Two years ago, Hardie's Las Vegas Casino finally opened in Corozal. But the high-rollers did not show up. Instead, most of the gamblers were local Belizeans and working-class Mexicans from just across the border.

He knew that one reason the well-heeled had not shown up was that his casino did not have a hotel yet. But the first part of his planned hotel, which he vows will be Belize's most luxurious, will open by the end of the year, he said. And the rest could be finished by April 2009, he added.

Hardie said he was hopeful.

Then, on July 13, two men from the nearby Mexican town of Chetumal showed up at the casino. Hardie was at his Las Vegas home when he got a call from one of the casino regulars in Belize: There had been a shootout in the parking lot.

Police in Corozal said the men from Chetumal had been ordered out of the casino for combative behavior and suspicion of being drunk. They returned, firing guns, according to police. At least one security guard apparently fired back, wounding one of the men, who fled over the border. Hardie's son showed up and with three security guards drove to the Mexican border. He said they went there to warn Mexican authorities about the shooters.
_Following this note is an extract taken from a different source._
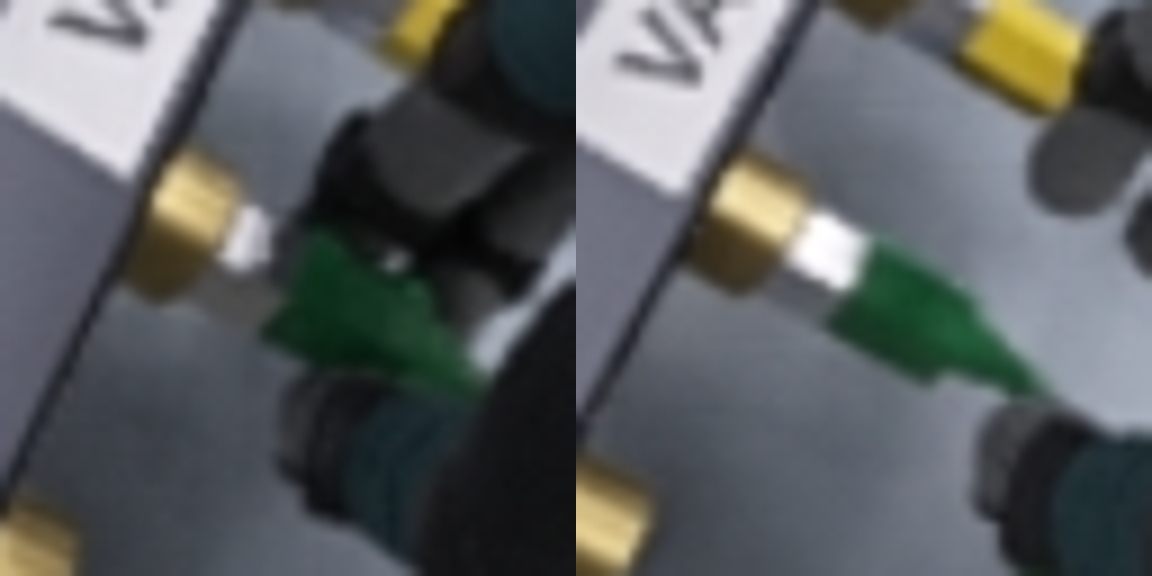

But he and the guards were carrying weapons.

Mexican authorities arrested them and charged them with crossing the border with guns.
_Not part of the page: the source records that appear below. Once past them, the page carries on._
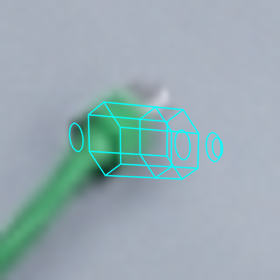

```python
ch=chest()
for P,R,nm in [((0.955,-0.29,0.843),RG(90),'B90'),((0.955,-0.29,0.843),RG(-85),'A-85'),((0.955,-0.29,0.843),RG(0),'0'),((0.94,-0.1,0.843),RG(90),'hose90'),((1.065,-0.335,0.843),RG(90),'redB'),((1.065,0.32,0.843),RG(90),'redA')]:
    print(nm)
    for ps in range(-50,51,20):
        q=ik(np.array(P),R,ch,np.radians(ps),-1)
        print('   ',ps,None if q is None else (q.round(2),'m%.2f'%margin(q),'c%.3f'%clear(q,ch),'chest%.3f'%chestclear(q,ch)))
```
"They had every intention of letting the Mexican government know that this shooting happened," said their Mexican attorney in Chetumal, Luis Jorge Fitzmaurice Moguel. "Unfortunately, they presented themselves to the Mexican border with arms, and they were held. It was a moment of carelessness."

Fitzmaurice Moguel said Mexican authorities based the charges on the story the two Mexican men told them, and that the younger Hardie did not participate in the shooting. Authorities declined to comment, except to provide a statement saying that the younger Hardie and the security guards had violated Mexico's federal arms law and that they were held on additional charges of attempted murder.

A judge is expected to determine whether the charges are valid as early as Wednesday. Meanwhile, the onetime king of L.A.'s card clubs is paying for the legal defense of his son and his casino guards. He said he's cautiously optimistic that they will be released. Hardie said he's going forward with his Belizean gamble, though with a bit less excitement for the hand he's holding.

"This sort of dampened my enthusiasm for being here, quite frankly," he said. "To be honest, I'm just a little disappointed."